マーケティングの領域に限らず、ビジネスの世界は自らが求められることに応え、自らの腕を磨き、視野を広げて、社内社外を問わずキャリアをアップさせていくことで得られる最大の果実は、僕はこの「自らを人間として信頼しきちんと分け隔てなく接してくれる度量の大きい人たちの世界」に、この厳しい時代を生きる戦友として迎えてもらえることだと思います。
山口さんが言う「ストリートファイト」で僕もずっと生きてきましたが、僕もこういうユニークで度量の大きい人たちに本当に助けてもらったし、友人としてフラットに接してもらえるようになったのが、自らの実力や境遇を直視してキャリアと真剣に向き合ったその先にあったことです。

自分は今は経営者ですので、自分の会社はもちろんですが、社外で縁のあった方、そして身近なところでは息子たちを一人でも多くこの世界に入れてあげられる場と育成を提供したいと心の底から思います。

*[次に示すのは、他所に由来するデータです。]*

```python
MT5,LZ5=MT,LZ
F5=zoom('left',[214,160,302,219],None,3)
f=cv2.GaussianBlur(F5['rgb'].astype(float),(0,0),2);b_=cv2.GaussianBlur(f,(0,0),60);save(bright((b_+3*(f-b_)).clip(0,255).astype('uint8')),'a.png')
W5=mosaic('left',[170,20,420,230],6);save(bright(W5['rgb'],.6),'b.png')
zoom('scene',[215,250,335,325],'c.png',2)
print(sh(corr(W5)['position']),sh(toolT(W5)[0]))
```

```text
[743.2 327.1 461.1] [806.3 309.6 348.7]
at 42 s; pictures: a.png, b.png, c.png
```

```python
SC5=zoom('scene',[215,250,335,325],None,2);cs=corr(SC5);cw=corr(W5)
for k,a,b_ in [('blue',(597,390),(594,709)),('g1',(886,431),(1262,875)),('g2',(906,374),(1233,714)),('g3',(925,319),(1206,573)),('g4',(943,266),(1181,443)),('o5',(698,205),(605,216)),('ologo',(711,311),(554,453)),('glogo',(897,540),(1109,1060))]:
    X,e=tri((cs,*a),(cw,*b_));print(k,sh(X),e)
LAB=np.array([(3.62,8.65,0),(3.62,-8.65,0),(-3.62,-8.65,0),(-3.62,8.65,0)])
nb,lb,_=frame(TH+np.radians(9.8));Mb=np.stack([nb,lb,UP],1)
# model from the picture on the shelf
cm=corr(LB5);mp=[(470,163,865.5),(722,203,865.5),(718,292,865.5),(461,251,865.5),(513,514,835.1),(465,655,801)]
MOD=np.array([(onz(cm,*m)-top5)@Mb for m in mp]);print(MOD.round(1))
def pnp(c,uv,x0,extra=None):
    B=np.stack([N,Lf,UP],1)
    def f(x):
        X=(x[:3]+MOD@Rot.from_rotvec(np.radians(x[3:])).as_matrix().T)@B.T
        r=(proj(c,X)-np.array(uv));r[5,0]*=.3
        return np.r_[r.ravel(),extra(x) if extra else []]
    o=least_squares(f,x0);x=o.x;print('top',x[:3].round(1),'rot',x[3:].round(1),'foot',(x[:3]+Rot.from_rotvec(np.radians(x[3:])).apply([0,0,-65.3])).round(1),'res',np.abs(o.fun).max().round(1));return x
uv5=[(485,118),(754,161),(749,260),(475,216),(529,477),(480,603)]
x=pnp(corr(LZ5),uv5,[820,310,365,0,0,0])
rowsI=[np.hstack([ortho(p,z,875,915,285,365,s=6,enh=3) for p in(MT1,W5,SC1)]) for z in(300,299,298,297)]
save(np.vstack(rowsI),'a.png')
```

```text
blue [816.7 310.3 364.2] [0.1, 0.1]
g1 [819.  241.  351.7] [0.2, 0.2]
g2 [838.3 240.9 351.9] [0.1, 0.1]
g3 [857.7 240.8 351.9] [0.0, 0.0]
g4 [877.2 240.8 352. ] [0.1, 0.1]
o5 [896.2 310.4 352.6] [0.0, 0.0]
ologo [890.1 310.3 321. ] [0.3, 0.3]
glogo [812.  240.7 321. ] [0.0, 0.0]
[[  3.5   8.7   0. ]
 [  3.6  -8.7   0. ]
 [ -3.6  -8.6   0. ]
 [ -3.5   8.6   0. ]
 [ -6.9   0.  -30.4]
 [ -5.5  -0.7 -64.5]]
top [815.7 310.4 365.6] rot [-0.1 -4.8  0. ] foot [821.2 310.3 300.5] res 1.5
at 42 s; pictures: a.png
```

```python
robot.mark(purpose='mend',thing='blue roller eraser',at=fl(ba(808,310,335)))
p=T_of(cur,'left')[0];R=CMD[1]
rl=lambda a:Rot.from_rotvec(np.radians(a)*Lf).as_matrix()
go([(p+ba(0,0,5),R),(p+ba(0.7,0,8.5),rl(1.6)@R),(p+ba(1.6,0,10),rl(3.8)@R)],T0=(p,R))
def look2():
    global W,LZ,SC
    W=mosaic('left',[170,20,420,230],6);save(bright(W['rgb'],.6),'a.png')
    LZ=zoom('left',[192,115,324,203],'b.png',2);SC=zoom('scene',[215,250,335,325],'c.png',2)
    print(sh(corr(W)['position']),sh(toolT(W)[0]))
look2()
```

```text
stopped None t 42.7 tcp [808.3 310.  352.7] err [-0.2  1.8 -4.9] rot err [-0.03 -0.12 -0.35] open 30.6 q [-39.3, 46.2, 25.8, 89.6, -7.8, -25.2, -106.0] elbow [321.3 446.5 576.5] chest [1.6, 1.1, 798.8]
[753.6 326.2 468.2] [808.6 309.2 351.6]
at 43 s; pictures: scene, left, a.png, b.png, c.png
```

山口さんはとてもできるマーケターですので、お客さんである読者に興味を持ってもらえるように精いっぱい下世話に書いたこの本はやはり、最後で化けの皮がはがれて山口さんの真摯で実直なところがモロに出てしまっています(笑)
ですので、書店に山と積み上げられる軽薄なキャリア本とは違うぞということをお伝えさせていただいたところで今日は終わり。

是非手に取ってみてください。

マーケティングの仕事と年収のリアル

さて、個人のキャリアを自動車の運転に先ほど喩えましたが、経営ボードとしてのキャリアはどちらかというと列車だと思ってます。
事業はそんなにクルクルと方向転換していてはカタチになりませんから、ここぞというところで「ガシャン」とポイントを切り替え、レールを敷設しながら、あとは粘り強く力強く貨車や客車を引っ張り続ける必要があると思います。
でも列車のいいところは自動車(個人)より自由度は落ちるかもしれませんが沢山の人やモノを目的地の近くの駅まで運ぶことができるところですし、個人としては分不相応に幸せなビジネスマン人生を歩ませてもらっている周りへの恩返しを残りの人生でしないといけません。

僕の汽車に一緒に乗ってくれている人はどこへ連れて行ってほしいと思っているのかを考える上でも勉強になりました。

さて、山口さんの本を拝読し大きく学びを得たところで僕のやるべきことは決まりました。

ご存知ですよね?(笑)今日も持ち場でがんばりましょう。